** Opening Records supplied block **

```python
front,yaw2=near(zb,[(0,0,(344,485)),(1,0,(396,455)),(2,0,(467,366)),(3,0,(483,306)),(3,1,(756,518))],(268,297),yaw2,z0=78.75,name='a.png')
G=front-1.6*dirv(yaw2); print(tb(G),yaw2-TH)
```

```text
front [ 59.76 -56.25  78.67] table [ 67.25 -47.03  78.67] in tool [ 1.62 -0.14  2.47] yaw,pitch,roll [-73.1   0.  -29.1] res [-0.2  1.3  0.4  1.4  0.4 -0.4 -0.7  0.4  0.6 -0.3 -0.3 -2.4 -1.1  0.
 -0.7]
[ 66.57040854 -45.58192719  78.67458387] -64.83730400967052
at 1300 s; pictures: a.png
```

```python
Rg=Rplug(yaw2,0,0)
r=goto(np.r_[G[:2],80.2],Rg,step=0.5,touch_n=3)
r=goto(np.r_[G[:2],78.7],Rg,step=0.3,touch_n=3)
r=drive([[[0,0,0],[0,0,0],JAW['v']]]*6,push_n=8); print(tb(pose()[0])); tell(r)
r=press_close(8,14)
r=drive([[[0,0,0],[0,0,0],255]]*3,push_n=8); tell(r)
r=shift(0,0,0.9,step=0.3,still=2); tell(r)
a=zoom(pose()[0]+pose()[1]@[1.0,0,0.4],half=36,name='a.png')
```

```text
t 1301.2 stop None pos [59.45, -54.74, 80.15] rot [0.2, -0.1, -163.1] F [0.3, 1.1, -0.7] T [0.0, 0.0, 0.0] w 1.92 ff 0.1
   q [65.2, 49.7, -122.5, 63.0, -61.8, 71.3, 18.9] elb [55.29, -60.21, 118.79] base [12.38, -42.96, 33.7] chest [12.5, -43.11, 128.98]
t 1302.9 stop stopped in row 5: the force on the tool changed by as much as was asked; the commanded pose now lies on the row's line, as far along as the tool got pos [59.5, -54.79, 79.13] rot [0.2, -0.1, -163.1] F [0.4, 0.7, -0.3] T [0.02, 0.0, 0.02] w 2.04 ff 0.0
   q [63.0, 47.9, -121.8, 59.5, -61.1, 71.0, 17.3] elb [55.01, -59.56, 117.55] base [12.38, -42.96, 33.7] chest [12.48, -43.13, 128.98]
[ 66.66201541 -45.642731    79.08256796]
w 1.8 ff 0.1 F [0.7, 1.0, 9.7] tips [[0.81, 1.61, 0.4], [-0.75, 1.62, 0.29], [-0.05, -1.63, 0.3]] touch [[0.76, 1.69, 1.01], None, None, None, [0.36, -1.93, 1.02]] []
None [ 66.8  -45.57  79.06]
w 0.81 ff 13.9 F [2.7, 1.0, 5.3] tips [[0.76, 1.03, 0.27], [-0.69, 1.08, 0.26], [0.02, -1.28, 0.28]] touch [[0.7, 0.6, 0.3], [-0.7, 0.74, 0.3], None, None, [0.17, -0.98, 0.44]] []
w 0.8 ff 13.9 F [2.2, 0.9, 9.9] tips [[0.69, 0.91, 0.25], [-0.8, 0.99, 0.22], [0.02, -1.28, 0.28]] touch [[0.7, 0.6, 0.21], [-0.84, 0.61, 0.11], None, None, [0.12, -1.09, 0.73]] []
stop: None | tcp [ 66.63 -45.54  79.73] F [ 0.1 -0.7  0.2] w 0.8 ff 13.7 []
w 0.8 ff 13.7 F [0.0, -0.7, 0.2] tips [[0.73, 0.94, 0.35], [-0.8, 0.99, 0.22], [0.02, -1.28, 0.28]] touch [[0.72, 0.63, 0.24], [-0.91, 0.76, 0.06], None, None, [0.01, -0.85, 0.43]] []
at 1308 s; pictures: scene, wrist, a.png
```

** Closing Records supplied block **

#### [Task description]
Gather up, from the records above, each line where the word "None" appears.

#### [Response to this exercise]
t 1301.2 stop None pos [59.45, -54.74, 80.15] rot [0.2, -0.1, -163.1] F [0.3, 1.1, -0.7] T [0.0, 0.0, 0.0] w 1.92 ff 0.1
w 1.8 ff 0.1 F [0.7, 1.0, 9.7] tips [[0.81, 1.61, 0.4], [-0.75, 1.62, 0.29], [-0.05, -1.63, 0.3]] touch [[0.76, 1.69, 1.01], None, None, None, [0.36, -1.93, 1.02]] []
None [ 66.8  -45.57  79.06]
w 0.81 ff 13.9 F [2.7, 1.0, 5.3] tips [[0.76, 1.03, 0.27], [-0.69, 1.08, 0.26], [0.02, -1.28, 0.28]] touch [[0.7, 0.6, 0.3], [-0.7, 0.74, 0.3], None, None, [0.17, -0.98, 0.44]] []
w 0.8 ff 13.9 F [2.2, 0.9, 9.9] tips [[0.69, 0.91, 0.25], [-0.8, 0.99, 0.22], [0.02, -1.28, 0.28]] touch [[0.7, 0.6, 0.21], [-0.84, 0.61, 0.11], None, None, [0.12, -1.09, 0.73]] []
stop: None | tcp [ 66.63 -45.54  79.73] F [ 0.1 -0.7  0.2] w 0.8 ff 13.7 []
w 0.8 ff 13.7 F [0.0, -0.7, 0.2] tips [[0.73, 0.94, 0.35], [-0.8, 0.99, 0.22], [0.02, -1.28, 0.28]] touch [[0.72, 0.63, 0.24], [-0.91, 0.76, 0.06], None, None, [0.01, -0.85, 0.43]] []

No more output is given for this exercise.